Friday, May 27, 2005

NEWSPAPER NEWS 1

Harrisburg Patriot launches tabloid-style edition. Strange place for one. Harrisburg has no mass transit to speak of is not known is a bastion of innovation. But with 0% population growth and declining sales, they have to do something.

NEW YORK It all started over ketchup. Some editors at The Patriot-News in Harrisburg, Pa., were joking around last September about a New Yorker article that mentioned how misguided restaurants used to be when they only offered one condiment option. Then someone realized: The newspaper only gave readers one option.

"Whether you're a loyal reader with plenty of time or an occasional reader who's time starved, you've got to take the same package," John Kirkpatrick, the Patriot-News' president, publisher, and editor, said of the broadsheet-only model. Eight months later, the paper launched The Patriot, the first regular compact edition of an ongoing U.S. broadsheet. This one's aimed at busy readers of any age who weren't reading the broadsheet during the week.
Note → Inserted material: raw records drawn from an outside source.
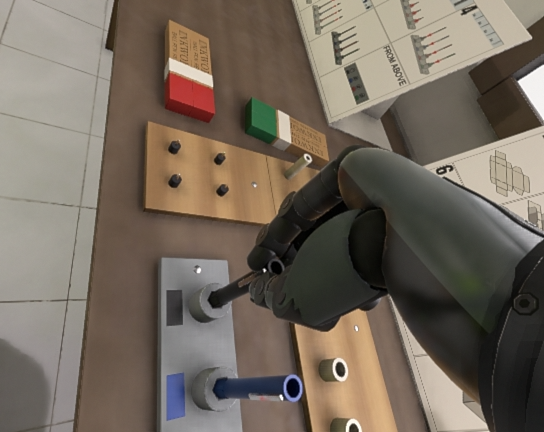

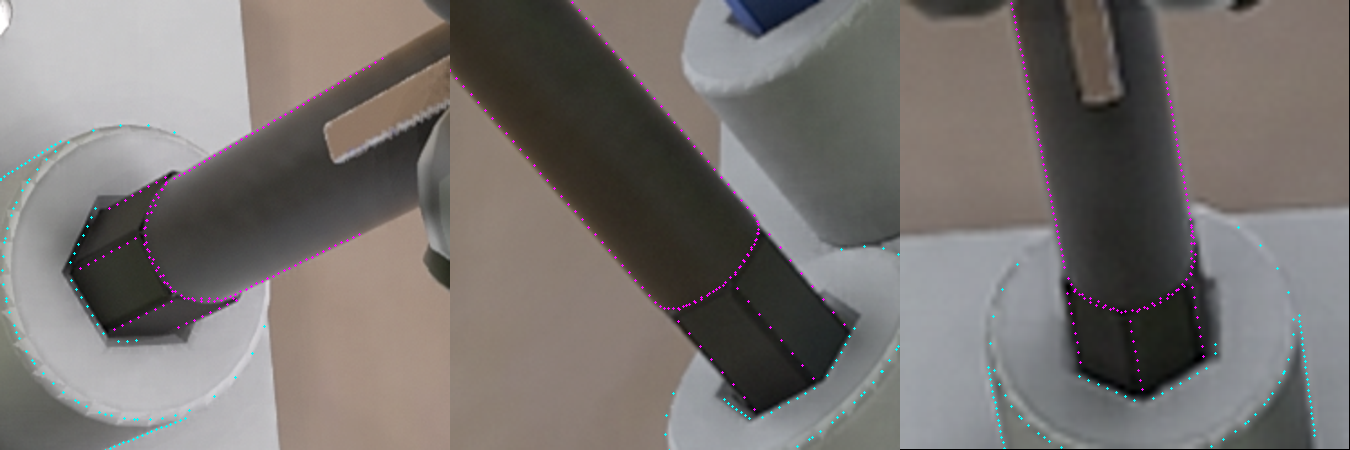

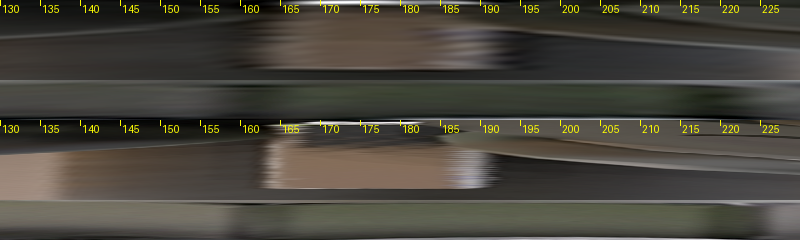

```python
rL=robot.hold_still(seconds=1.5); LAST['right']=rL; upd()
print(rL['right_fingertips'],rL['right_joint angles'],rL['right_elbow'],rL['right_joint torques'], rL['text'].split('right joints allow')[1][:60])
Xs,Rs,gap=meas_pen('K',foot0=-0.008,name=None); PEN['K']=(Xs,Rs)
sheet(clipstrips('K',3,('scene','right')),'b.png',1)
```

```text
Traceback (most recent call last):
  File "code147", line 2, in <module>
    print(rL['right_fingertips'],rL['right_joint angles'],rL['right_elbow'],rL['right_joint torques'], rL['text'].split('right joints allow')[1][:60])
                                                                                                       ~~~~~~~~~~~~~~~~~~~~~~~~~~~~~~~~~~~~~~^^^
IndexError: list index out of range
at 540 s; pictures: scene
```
So far, with no advertising, the new paper is selling about 1,900 copies a day. (The broadsheet's weekday circulation was 102,710 in the last reporting period.) "We started it here without any promotion at all ... and in a week or so we start full promotion so we expect that number to go up," Kirkpatrick said. He said advertisers have gotten on board without much convincing, excited at the prospect of reaching added or new circulation.
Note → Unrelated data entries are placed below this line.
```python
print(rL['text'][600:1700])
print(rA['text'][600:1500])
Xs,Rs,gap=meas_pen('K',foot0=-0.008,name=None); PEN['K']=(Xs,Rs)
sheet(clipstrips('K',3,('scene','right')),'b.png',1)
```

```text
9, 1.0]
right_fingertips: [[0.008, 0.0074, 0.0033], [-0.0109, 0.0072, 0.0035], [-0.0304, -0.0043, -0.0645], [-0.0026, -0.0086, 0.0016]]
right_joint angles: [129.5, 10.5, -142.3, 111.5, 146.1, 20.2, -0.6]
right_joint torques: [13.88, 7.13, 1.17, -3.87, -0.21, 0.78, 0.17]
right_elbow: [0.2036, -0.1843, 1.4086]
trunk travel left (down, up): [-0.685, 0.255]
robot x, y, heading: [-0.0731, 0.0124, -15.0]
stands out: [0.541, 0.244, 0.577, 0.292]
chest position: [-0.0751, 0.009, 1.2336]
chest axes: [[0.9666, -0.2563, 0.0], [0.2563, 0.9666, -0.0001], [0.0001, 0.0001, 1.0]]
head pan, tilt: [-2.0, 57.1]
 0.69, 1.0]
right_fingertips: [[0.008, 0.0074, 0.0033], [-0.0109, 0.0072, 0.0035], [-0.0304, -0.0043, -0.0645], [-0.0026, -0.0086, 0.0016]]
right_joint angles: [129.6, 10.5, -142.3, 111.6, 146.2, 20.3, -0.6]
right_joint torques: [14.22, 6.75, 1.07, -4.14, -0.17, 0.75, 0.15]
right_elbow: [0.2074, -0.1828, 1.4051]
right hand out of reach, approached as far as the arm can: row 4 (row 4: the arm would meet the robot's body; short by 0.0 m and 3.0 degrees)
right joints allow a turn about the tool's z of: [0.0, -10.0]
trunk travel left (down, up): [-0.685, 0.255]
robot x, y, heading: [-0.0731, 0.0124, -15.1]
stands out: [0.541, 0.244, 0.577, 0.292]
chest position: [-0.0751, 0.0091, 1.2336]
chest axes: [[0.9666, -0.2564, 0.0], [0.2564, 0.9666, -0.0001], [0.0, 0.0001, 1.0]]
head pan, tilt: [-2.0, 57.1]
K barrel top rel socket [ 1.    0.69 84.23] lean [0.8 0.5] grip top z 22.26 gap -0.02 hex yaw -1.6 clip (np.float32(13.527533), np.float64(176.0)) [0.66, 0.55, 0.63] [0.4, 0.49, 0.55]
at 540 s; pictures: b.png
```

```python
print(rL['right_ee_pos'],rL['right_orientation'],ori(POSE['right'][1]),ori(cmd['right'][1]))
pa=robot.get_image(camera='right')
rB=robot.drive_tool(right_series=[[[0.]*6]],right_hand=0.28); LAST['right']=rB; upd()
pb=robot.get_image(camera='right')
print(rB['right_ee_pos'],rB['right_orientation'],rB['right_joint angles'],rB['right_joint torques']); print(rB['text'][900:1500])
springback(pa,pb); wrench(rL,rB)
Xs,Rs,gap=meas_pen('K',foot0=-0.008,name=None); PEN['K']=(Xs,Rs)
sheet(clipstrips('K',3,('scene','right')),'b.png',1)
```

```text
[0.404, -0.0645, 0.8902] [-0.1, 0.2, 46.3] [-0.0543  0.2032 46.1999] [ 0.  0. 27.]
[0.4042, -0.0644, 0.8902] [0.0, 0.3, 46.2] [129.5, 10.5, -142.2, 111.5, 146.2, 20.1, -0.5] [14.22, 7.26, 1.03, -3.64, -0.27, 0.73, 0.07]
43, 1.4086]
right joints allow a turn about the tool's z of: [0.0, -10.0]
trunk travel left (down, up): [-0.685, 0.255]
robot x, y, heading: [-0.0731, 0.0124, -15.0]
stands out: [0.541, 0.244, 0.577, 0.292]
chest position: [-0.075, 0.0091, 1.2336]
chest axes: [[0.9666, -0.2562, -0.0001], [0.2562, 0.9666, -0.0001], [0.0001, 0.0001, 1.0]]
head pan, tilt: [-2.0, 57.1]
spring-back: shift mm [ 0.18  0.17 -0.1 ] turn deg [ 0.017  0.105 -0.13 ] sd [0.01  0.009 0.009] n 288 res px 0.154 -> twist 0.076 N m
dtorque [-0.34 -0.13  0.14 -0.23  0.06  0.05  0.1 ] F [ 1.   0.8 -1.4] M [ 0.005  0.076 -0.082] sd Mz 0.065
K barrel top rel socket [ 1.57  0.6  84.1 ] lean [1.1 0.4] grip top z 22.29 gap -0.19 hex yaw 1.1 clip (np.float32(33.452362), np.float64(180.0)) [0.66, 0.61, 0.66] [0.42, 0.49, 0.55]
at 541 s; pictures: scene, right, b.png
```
"We knew there were a lot of people who read us religiously on Sunday but don't read us during the week," Kirkpatrick told E&P Thursday, one week after the unannounced launch of the new tab. "The other thing that happened was, although we've done very well in our ABC reports, we don't think we're immune from the same forces striking everyone else."

...Feature-heavy front pages and a roundup of bite-sized news and gossip on pages two and three also got the axe. "The younger they were the more hypersensitive they were to anything that made them look not smart," Kirkpatrick said. Readers wanted hard news, but "no micronews," he said, emphasizing the biggest, most substantive news of the day.

Also banished were stock listings and some comics, and the "Living" section only appears on Thursdays in the compact.

The Patriot's news mix cuts some stories to fit without jumps (which brought negative responses in focus groups), and ends up with roughly half of the broadsheet's news coverage. Sports, which is already a special tab in the main paper, is just re-placed for the Patriot edition. The classifieds, which remain a broadsheet, are tucked inside.

Readers also liked color, Kirkpatrick said, so the compact has color throughout, with pages even color-coded by content.